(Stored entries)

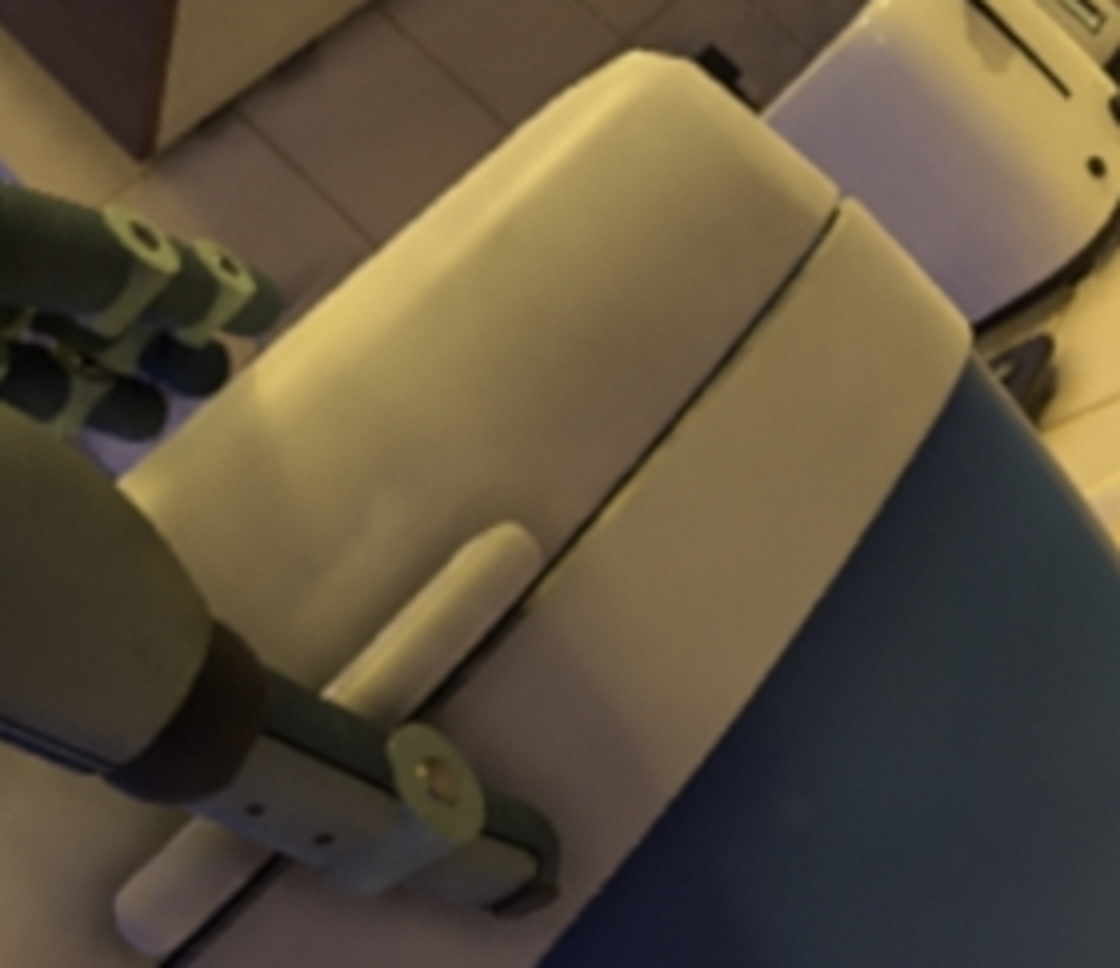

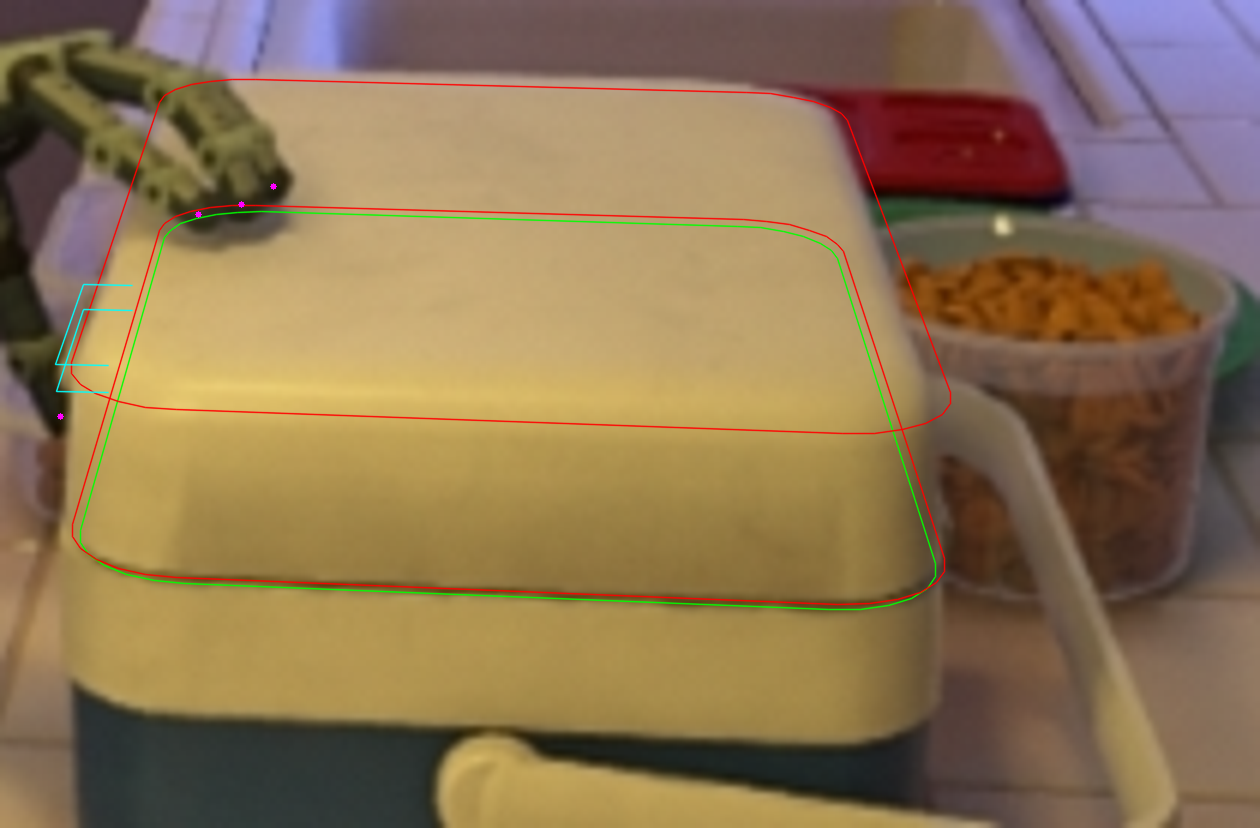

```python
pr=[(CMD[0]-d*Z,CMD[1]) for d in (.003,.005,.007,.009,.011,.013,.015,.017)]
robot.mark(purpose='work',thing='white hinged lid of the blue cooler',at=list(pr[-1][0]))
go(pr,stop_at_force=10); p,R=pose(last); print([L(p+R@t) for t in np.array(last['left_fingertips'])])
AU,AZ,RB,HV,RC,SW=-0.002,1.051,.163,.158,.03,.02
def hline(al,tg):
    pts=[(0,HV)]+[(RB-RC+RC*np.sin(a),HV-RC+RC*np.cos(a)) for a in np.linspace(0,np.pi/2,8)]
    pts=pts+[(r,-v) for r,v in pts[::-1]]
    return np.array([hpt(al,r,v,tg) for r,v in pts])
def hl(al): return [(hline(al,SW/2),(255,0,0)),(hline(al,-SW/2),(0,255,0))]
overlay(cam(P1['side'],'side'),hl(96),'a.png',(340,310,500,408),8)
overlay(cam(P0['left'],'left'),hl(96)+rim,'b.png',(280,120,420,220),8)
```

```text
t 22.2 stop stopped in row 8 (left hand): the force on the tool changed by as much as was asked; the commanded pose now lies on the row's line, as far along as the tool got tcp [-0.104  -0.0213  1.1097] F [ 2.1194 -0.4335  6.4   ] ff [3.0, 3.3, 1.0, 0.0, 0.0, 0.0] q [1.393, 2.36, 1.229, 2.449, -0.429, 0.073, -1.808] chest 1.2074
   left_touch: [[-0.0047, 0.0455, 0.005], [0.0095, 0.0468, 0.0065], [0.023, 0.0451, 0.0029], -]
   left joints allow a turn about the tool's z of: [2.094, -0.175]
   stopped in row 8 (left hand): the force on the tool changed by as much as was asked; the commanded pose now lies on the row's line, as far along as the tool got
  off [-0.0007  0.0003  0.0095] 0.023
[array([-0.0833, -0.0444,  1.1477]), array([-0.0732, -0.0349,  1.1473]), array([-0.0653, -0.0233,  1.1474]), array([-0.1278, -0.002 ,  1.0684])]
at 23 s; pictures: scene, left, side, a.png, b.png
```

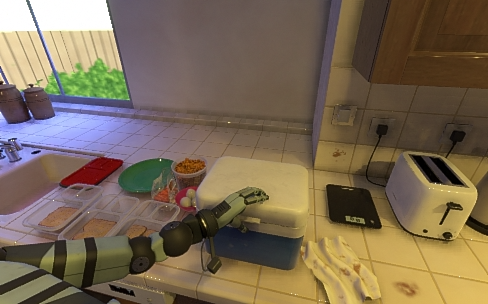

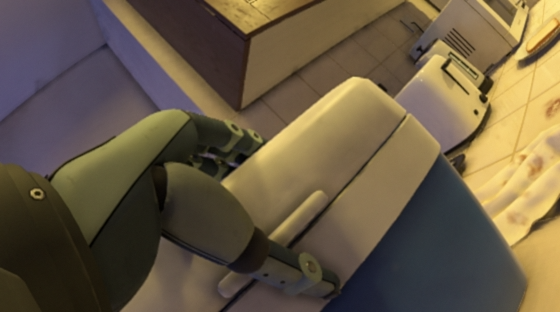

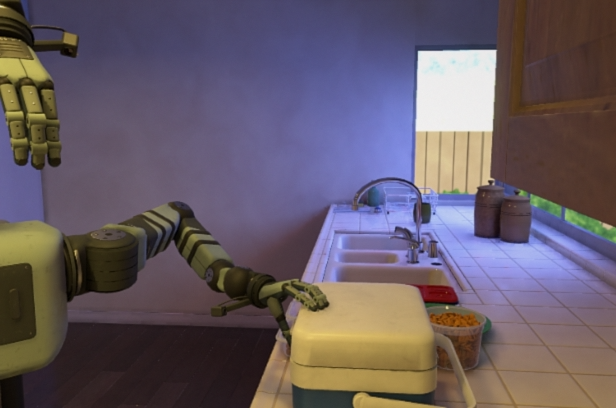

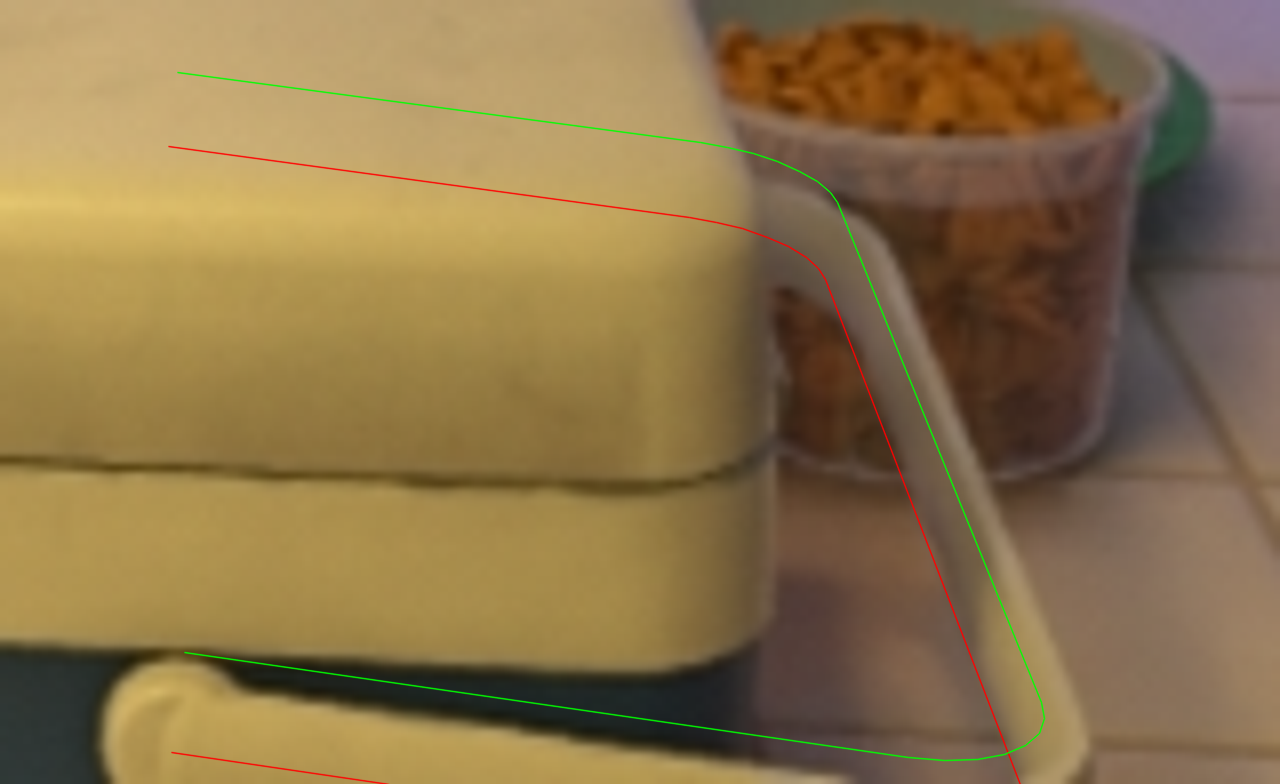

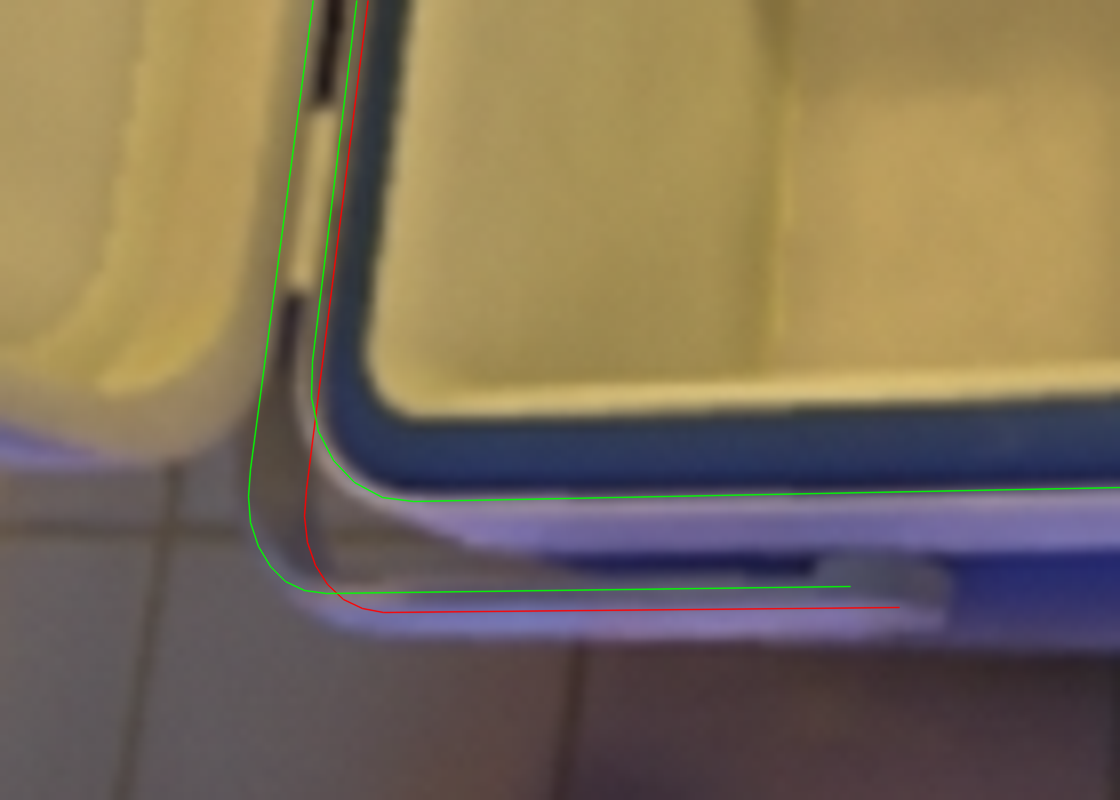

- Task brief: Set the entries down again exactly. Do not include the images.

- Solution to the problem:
```python
pr=[(CMD[0]-d*Z,CMD[1]) for d in (.003,.005,.007,.009,.011,.013,.015,.017)]
robot.mark(purpose='work',thing='white hinged lid of the blue cooler',at=list(pr[-1][0]))
go(pr,stop_at_force=10); p,R=pose(last); print([L(p+R@t) for t in np.array(last['left_fingertips'])])
AU,AZ,RB,HV,RC,SW=-0.002,1.051,.163,.158,.03,.02
def hline(al,tg):
    pts=[(0,HV)]+[(RB-RC+RC*np.sin(a),HV-RC+RC*np.cos(a)) for a in np.linspace(0,np.pi/2,8)]
    pts=pts+[(r,-v) for r,v in pts[::-1]]
    return np.array([hpt(al,r,v,tg) for r,v in pts])
def hl(al): return [(hline(al,SW/2),(255,0,0)),(hline(al,-SW/2),(0,255,0))]
overlay(cam(P1['side'],'side'),hl(96),'a.png',(340,310,500,408),8)
overlay(cam(P0['left'],'left'),hl(96)+rim,'b.png',(280,120,420,220),8)
```

```text
t 22.2 stop stopped in row 8 (left hand): the force on the tool changed by as much as was asked; the commanded pose now lies on the row's line, as far along as the tool got tcp [-0.104  -0.0213  1.1097] F [ 2.1194 -0.4335  6.4   ] ff [3.0, 3.3, 1.0, 0.0, 0.0, 0.0] q [1.393, 2.36, 1.229, 2.449, -0.429, 0.073, -1.808] chest 1.2074
   left_touch: [[-0.0047, 0.0455, 0.005], [0.0095, 0.0468, 0.0065], [0.023, 0.0451, 0.0029], -]
   left joints allow a turn about the tool's z of: [2.094, -0.175]
   stopped in row 8 (left hand): the force on the tool changed by as much as was asked; the commanded pose now lies on the row's line, as far along as the tool got
  off [-0.0007  0.0003  0.0095] 0.023
[array([-0.0833, -0.0444,  1.1477]), array([-0.0732, -0.0349,  1.1473]), array([-0.0653, -0.0233,  1.1474]), array([-0.1278, -0.002 ,  1.0684])]
at 23 s; pictures: scene, left, side, a.png, b.png
```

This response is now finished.